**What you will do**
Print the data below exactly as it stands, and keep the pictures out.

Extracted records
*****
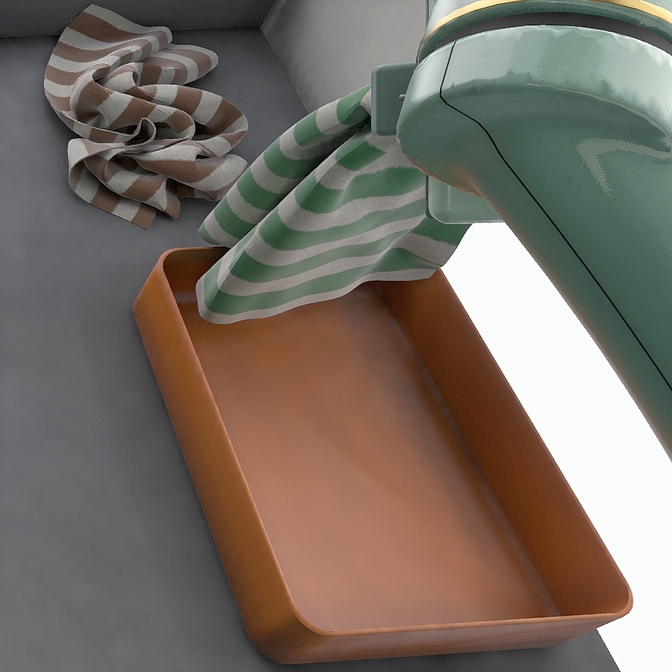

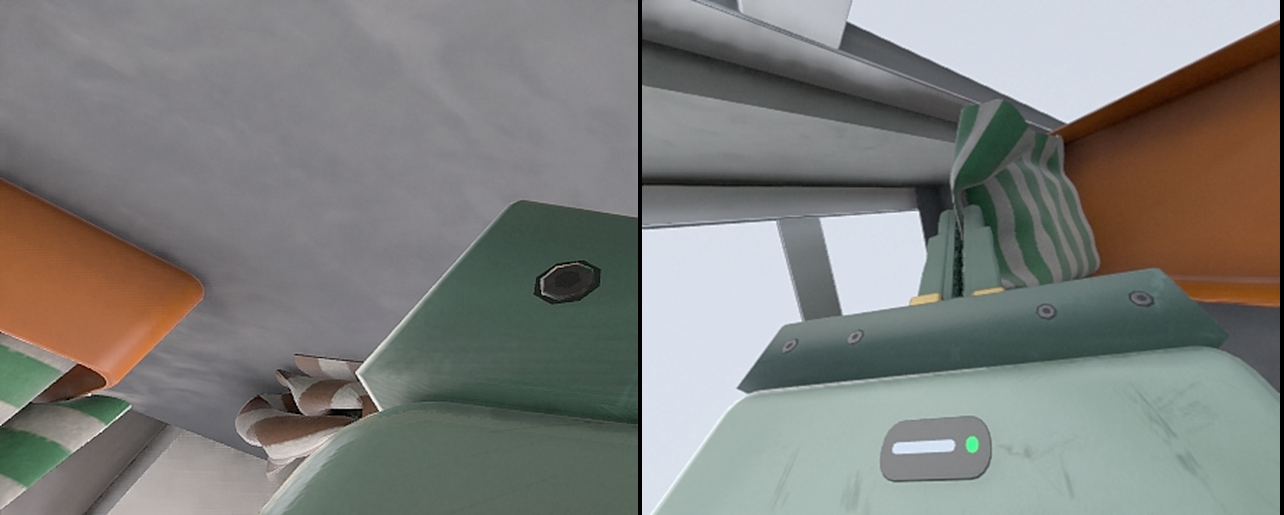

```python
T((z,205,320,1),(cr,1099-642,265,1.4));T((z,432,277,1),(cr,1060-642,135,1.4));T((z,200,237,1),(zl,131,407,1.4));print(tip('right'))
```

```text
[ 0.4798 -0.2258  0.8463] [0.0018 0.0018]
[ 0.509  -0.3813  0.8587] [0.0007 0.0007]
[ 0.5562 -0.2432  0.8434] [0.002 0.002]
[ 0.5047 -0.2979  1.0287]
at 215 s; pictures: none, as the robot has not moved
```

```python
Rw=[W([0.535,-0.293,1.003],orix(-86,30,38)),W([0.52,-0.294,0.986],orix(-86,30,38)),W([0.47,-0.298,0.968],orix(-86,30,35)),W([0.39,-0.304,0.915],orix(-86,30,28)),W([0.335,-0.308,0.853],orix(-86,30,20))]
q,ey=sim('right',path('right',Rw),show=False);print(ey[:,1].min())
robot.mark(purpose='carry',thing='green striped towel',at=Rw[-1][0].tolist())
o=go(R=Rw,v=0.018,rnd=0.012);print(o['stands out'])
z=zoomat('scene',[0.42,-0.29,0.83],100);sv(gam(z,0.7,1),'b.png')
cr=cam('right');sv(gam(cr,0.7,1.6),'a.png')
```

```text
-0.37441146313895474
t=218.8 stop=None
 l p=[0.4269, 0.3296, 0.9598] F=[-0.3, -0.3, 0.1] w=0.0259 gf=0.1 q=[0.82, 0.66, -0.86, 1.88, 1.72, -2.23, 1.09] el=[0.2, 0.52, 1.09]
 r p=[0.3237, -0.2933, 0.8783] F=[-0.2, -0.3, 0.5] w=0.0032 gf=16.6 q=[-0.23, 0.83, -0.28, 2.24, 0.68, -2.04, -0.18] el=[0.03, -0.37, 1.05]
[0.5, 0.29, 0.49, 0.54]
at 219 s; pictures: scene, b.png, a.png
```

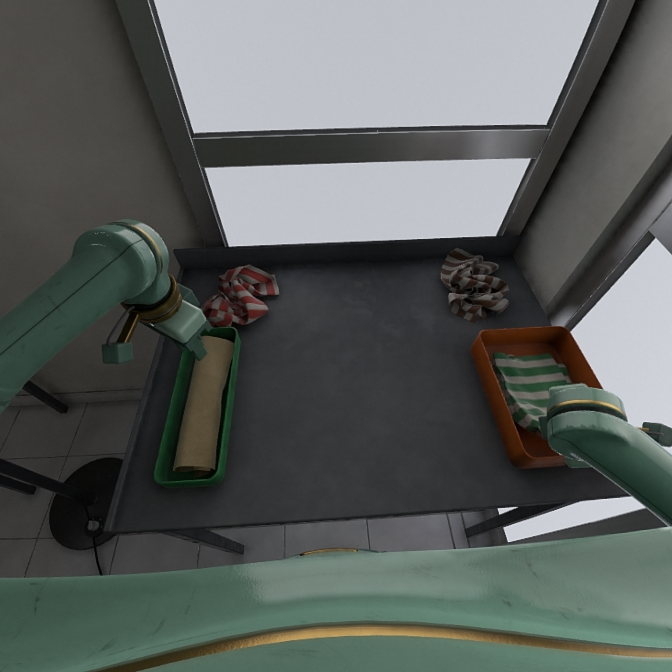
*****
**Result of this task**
```python
T((z,205,320,1),(cr,1099-642,265,1.4));T((z,432,277,1),(cr,1060-642,135,1.4));T((z,200,237,1),(zl,131,407,1.4));print(tip('right'))
```

```text
[ 0.4798 -0.2258  0.8463] [0.0018 0.0018]
[ 0.509  -0.3813  0.8587] [0.0007 0.0007]
[ 0.5562 -0.2432  0.8434] [0.002 0.002]
[ 0.5047 -0.2979  1.0287]
at 215 s; pictures: none, as the robot has not moved
```

```python
Rw=[W([0.535,-0.293,1.003],orix(-86,30,38)),W([0.52,-0.294,0.986],orix(-86,30,38)),W([0.47,-0.298,0.968],orix(-86,30,35)),W([0.39,-0.304,0.915],orix(-86,30,28)),W([0.335,-0.308,0.853],orix(-86,30,20))]
q,ey=sim('right',path('right',Rw),show=False);print(ey[:,1].min())
robot.mark(purpose='carry',thing='green striped towel',at=Rw[-1][0].tolist())
o=go(R=Rw,v=0.018,rnd=0.012);print(o['stands out'])
z=zoomat('scene',[0.42,-0.29,0.83],100);sv(gam(z,0.7,1),'b.png')
cr=cam('right');sv(gam(cr,0.7,1.6),'a.png')
```

```text
-0.37441146313895474
t=218.8 stop=None
 l p=[0.4269, 0.3296, 0.9598] F=[-0.3, -0.3, 0.1] w=0.0259 gf=0.1 q=[0.82, 0.66, -0.86, 1.88, 1.72, -2.23, 1.09] el=[0.2, 0.52, 1.09]
 r p=[0.3237, -0.2933, 0.8783] F=[-0.2, -0.3, 0.5] w=0.0032 gf=16.6 q=[-0.23, 0.83, -0.28, 2.24, 0.68, -2.04, -0.18] el=[0.03, -0.37, 1.05]
[0.5, 0.29, 0.49, 0.54]
at 219 s; pictures: scene, b.png, a.png
```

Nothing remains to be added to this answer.